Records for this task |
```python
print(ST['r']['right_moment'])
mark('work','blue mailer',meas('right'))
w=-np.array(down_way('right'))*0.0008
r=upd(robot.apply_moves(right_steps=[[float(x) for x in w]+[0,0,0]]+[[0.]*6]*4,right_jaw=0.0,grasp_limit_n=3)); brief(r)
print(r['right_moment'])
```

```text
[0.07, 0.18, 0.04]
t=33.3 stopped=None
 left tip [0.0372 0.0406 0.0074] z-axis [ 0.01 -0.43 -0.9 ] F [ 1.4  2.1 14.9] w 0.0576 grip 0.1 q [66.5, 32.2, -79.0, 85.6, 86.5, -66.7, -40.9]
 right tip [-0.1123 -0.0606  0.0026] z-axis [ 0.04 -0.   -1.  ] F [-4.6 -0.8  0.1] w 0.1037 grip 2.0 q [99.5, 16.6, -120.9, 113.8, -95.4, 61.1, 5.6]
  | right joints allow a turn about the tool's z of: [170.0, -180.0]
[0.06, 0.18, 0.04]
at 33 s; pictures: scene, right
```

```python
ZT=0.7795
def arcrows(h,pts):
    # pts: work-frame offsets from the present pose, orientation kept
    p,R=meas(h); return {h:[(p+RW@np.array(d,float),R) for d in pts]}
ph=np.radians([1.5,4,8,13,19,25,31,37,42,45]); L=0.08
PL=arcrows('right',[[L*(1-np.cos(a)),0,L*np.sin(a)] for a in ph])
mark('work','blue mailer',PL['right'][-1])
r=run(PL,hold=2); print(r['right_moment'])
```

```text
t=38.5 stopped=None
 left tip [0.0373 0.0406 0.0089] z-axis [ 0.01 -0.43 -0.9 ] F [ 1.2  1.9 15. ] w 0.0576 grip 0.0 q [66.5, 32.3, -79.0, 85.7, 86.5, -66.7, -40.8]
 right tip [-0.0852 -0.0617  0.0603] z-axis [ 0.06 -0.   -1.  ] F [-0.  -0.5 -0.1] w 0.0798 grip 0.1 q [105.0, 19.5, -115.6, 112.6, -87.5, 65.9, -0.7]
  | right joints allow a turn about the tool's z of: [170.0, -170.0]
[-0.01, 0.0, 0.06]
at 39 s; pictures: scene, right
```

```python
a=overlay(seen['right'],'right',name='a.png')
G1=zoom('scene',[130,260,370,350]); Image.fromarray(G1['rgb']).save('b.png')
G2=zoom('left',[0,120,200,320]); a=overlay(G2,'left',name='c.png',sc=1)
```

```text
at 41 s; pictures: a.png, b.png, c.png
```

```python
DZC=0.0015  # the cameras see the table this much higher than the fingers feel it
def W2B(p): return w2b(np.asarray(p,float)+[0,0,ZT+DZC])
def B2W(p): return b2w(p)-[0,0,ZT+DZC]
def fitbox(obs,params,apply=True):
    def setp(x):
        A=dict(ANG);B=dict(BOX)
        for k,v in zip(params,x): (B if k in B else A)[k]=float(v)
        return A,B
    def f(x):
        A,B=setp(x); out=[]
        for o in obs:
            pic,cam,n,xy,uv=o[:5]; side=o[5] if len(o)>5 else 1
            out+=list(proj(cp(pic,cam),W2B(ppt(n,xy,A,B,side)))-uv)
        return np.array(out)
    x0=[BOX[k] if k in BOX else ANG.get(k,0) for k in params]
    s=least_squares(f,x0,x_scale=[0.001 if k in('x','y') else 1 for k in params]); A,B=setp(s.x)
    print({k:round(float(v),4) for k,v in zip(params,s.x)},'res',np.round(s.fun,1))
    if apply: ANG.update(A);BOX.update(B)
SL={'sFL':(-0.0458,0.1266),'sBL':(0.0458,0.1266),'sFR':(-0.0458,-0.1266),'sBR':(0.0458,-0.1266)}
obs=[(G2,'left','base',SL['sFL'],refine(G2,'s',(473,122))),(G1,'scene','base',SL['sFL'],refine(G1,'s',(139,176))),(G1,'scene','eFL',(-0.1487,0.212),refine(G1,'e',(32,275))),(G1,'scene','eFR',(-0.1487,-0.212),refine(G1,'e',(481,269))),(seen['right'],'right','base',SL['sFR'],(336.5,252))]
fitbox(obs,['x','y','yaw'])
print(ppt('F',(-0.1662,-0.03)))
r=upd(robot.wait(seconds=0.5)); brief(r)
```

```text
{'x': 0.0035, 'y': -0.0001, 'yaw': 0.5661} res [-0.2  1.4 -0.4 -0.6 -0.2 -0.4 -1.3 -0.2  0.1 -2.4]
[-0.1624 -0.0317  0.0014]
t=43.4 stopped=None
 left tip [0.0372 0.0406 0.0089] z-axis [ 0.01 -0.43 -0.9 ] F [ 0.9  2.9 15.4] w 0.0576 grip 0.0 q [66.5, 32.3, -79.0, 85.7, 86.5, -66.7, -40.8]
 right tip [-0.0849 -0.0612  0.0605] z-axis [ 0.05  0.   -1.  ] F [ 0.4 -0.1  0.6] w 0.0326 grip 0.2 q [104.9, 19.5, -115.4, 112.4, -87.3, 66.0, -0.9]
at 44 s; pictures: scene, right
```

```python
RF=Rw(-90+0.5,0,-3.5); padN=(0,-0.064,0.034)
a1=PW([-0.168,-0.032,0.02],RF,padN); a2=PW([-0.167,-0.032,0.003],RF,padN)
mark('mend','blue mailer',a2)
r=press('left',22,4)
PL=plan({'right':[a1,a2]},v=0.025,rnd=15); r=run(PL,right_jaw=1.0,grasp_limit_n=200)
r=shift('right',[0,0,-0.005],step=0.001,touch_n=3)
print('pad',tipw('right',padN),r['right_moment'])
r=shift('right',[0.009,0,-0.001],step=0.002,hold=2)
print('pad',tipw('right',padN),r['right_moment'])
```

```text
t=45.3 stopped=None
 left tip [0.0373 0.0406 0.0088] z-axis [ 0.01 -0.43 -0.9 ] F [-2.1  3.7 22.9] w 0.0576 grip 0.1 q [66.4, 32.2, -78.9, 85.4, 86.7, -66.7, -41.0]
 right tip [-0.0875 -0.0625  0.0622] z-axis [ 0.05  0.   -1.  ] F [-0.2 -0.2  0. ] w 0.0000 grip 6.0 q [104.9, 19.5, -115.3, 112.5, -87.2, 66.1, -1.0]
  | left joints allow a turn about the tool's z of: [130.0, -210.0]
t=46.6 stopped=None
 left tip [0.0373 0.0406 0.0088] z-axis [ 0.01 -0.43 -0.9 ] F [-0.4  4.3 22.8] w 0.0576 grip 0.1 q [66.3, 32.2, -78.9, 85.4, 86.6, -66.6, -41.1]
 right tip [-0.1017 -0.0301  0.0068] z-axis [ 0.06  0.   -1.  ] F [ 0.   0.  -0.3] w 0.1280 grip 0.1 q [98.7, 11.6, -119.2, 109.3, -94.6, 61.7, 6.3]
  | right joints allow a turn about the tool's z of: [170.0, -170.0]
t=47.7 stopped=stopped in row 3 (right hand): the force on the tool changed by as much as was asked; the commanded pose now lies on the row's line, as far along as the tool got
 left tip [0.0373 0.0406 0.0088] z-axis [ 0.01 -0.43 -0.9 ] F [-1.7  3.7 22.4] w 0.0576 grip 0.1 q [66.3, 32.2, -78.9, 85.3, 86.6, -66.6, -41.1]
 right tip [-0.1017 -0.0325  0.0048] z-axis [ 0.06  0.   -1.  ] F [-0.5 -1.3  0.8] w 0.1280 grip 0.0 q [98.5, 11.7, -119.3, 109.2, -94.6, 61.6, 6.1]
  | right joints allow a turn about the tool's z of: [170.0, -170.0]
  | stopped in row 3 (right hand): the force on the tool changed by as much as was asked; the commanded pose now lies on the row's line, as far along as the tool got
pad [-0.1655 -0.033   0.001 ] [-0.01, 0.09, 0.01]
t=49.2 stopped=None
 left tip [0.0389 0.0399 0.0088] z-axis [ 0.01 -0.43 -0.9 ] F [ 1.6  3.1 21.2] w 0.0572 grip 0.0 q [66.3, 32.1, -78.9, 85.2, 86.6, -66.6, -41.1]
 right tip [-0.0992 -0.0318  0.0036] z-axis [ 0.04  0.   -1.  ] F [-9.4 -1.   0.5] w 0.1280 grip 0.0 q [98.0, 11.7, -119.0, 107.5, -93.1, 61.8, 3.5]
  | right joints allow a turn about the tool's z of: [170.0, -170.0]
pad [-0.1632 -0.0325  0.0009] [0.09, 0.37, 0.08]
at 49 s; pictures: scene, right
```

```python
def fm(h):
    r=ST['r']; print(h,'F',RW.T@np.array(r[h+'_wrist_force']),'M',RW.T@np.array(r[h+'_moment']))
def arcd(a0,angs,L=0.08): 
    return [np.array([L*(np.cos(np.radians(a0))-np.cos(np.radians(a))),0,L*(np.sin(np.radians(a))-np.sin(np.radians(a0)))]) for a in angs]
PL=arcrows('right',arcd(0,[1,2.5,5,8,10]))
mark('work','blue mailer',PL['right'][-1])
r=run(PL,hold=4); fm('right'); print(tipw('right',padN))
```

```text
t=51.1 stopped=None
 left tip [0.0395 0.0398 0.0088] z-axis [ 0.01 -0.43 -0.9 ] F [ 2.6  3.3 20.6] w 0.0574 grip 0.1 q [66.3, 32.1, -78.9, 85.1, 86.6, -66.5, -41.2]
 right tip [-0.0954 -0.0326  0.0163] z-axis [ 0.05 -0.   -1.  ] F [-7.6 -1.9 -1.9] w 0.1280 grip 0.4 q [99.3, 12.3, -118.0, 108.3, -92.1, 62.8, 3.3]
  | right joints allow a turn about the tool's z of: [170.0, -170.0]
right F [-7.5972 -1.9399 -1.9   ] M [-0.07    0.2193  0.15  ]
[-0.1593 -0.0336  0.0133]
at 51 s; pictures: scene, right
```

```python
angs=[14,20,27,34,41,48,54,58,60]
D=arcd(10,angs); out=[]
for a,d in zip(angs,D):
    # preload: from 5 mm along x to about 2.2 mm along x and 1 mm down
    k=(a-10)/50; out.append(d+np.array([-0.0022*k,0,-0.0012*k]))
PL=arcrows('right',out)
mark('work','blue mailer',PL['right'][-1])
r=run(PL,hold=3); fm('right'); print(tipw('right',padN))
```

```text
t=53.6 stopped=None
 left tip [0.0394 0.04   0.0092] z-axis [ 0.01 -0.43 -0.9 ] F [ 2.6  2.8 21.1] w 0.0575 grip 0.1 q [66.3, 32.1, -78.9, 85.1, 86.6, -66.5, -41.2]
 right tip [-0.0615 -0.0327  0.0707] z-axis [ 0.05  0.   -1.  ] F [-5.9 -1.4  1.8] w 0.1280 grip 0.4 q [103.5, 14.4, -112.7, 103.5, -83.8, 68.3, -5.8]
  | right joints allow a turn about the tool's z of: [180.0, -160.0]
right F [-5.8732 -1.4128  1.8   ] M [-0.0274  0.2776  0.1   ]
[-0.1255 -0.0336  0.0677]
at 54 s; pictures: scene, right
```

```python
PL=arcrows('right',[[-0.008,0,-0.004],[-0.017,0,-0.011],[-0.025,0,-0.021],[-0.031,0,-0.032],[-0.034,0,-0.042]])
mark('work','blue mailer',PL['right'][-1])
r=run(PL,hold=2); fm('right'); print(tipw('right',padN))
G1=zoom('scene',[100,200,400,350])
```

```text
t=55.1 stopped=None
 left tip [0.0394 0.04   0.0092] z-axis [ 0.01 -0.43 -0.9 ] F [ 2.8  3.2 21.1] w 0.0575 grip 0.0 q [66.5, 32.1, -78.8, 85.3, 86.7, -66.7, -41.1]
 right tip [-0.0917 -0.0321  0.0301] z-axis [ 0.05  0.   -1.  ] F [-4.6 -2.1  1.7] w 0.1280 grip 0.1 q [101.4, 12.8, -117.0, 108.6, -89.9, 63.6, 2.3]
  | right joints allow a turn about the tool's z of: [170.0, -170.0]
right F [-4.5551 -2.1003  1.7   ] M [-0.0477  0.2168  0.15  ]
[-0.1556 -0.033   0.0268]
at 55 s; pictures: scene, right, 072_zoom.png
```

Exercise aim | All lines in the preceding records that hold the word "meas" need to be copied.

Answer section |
mark('work','blue mailer',meas('right'))
    p,R=meas(h); return {h:[(p+RW@np.array(d,float),R) for d in pts]}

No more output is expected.